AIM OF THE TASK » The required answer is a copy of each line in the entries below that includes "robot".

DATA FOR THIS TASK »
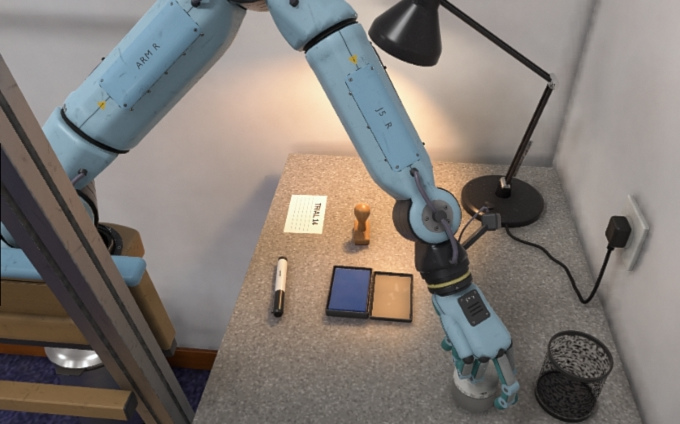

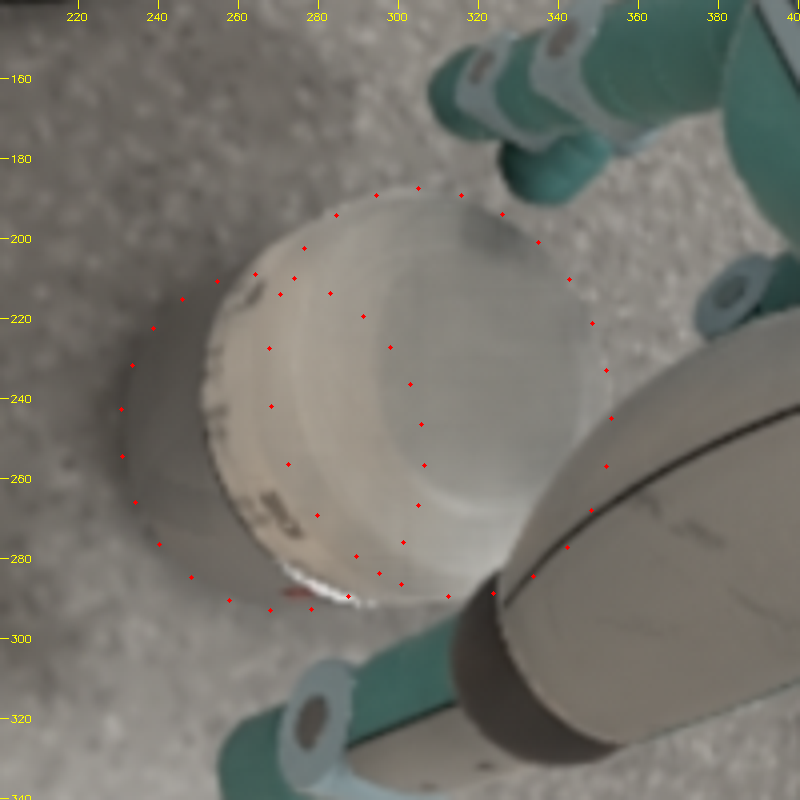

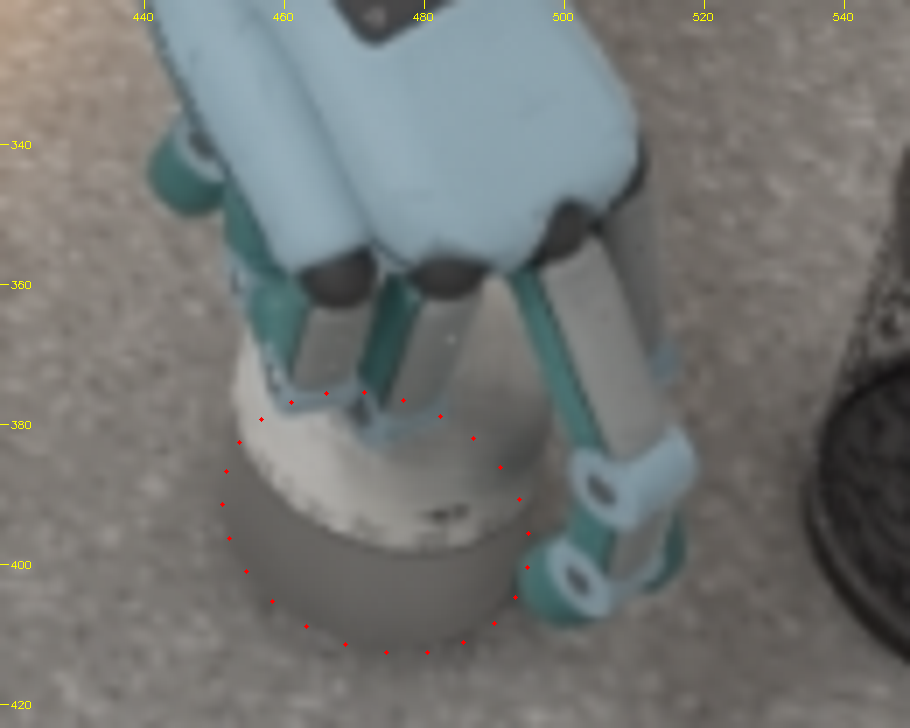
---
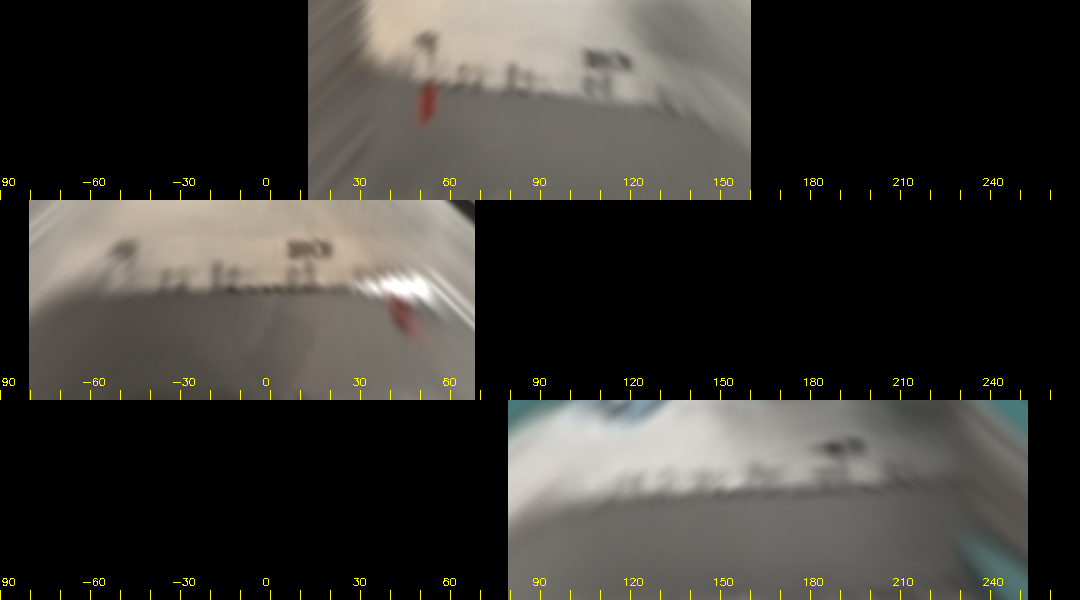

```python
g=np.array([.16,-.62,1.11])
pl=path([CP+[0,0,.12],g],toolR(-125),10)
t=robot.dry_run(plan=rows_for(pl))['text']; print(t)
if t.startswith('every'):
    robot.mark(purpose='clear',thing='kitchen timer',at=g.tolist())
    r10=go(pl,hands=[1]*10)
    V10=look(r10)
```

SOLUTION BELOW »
t=robot.dry_run(plan=rows_for(pl))['text']; print(t)
    robot.mark(purpose='clear',thing='kitchen timer',at=g.tolist())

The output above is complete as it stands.